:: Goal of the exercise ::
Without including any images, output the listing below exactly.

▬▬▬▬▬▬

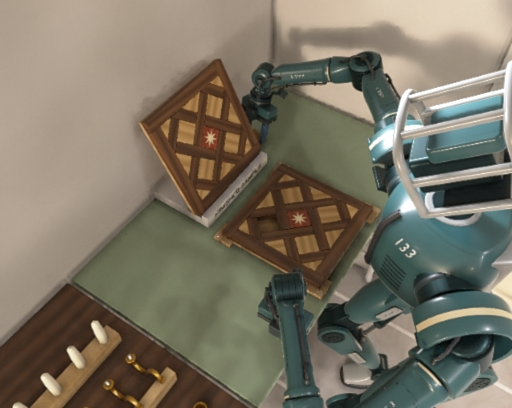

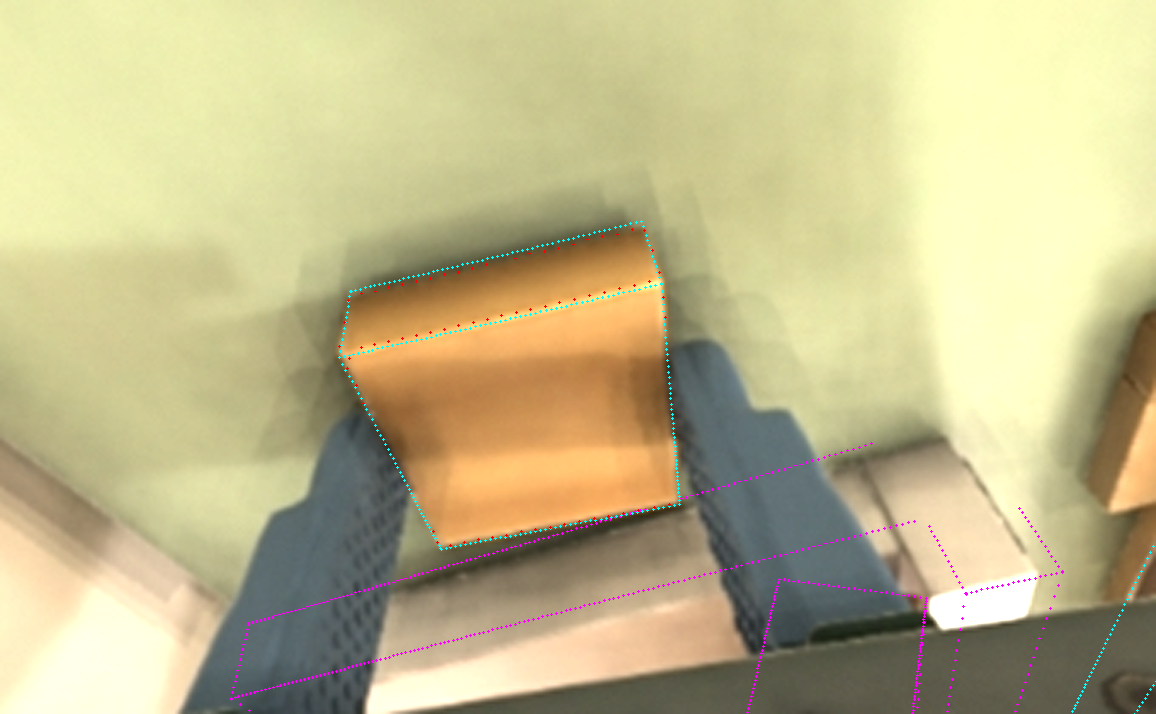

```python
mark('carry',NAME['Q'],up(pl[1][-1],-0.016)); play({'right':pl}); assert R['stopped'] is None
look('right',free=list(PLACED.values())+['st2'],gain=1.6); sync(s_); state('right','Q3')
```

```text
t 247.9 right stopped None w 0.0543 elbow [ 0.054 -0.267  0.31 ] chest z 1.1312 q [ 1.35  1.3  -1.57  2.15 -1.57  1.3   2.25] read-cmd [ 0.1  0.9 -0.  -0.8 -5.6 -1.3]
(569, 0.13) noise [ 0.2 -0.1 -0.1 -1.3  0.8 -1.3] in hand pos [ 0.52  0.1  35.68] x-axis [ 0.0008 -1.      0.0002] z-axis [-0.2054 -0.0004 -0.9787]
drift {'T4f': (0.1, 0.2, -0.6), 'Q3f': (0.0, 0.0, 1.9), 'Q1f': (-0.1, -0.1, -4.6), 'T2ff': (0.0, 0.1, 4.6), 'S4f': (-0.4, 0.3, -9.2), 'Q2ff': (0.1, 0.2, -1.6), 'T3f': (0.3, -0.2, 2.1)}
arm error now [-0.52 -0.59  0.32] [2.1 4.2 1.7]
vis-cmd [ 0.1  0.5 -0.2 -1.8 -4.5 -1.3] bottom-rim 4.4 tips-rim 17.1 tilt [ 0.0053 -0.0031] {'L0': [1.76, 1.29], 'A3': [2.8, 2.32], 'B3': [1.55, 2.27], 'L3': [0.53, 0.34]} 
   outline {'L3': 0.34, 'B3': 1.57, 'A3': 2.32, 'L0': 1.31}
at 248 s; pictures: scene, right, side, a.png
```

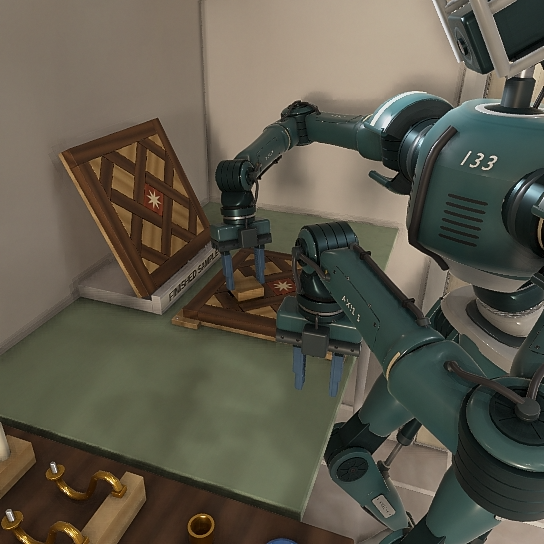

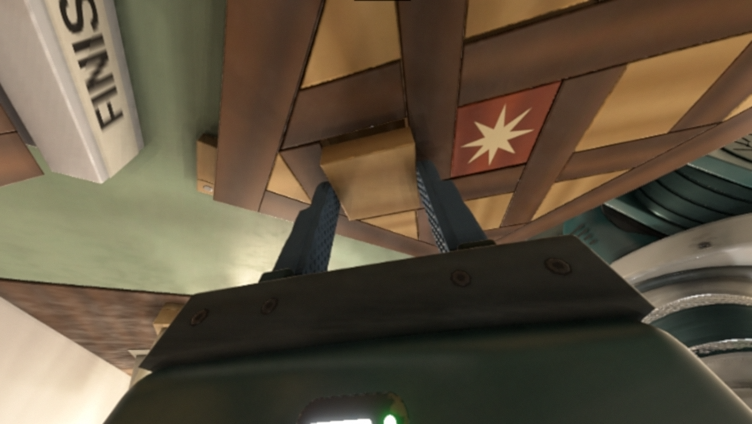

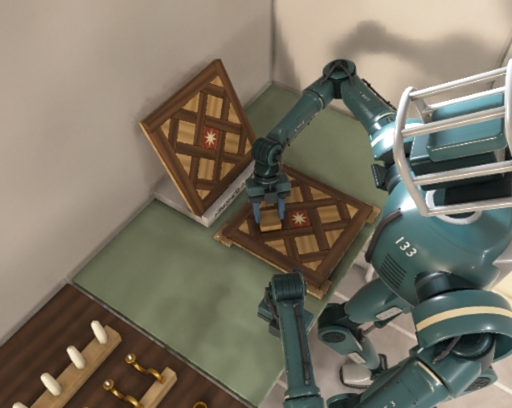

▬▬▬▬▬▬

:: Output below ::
```python
mark('carry',NAME['Q'],up(pl[1][-1],-0.016)); play({'right':pl}); assert R['stopped'] is None
look('right',free=list(PLACED.values())+['st2'],gain=1.6); sync(s_); state('right','Q3')
```

```text
t 247.9 right stopped None w 0.0543 elbow [ 0.054 -0.267  0.31 ] chest z 1.1312 q [ 1.35  1.3  -1.57  2.15 -1.57  1.3   2.25] read-cmd [ 0.1  0.9 -0.  -0.8 -5.6 -1.3]
(569, 0.13) noise [ 0.2 -0.1 -0.1 -1.3  0.8 -1.3] in hand pos [ 0.52  0.1  35.68] x-axis [ 0.0008 -1.      0.0002] z-axis [-0.2054 -0.0004 -0.9787]
drift {'T4f': (0.1, 0.2, -0.6), 'Q3f': (0.0, 0.0, 1.9), 'Q1f': (-0.1, -0.1, -4.6), 'T2ff': (0.0, 0.1, 4.6), 'S4f': (-0.4, 0.3, -9.2), 'Q2ff': (0.1, 0.2, -1.6), 'T3f': (0.3, -0.2, 2.1)}
arm error now [-0.52 -0.59  0.32] [2.1 4.2 1.7]
vis-cmd [ 0.1  0.5 -0.2 -1.8 -4.5 -1.3] bottom-rim 4.4 tips-rim 17.1 tilt [ 0.0053 -0.0031] {'L0': [1.76, 1.29], 'A3': [2.8, 2.32], 'B3': [1.55, 2.27], 'L3': [0.53, 0.34]} 
   outline {'L3': 0.34, 'B3': 1.57, 'A3': 2.32, 'L0': 1.31}
at 248 s; pictures: scene, right, side, a.png
```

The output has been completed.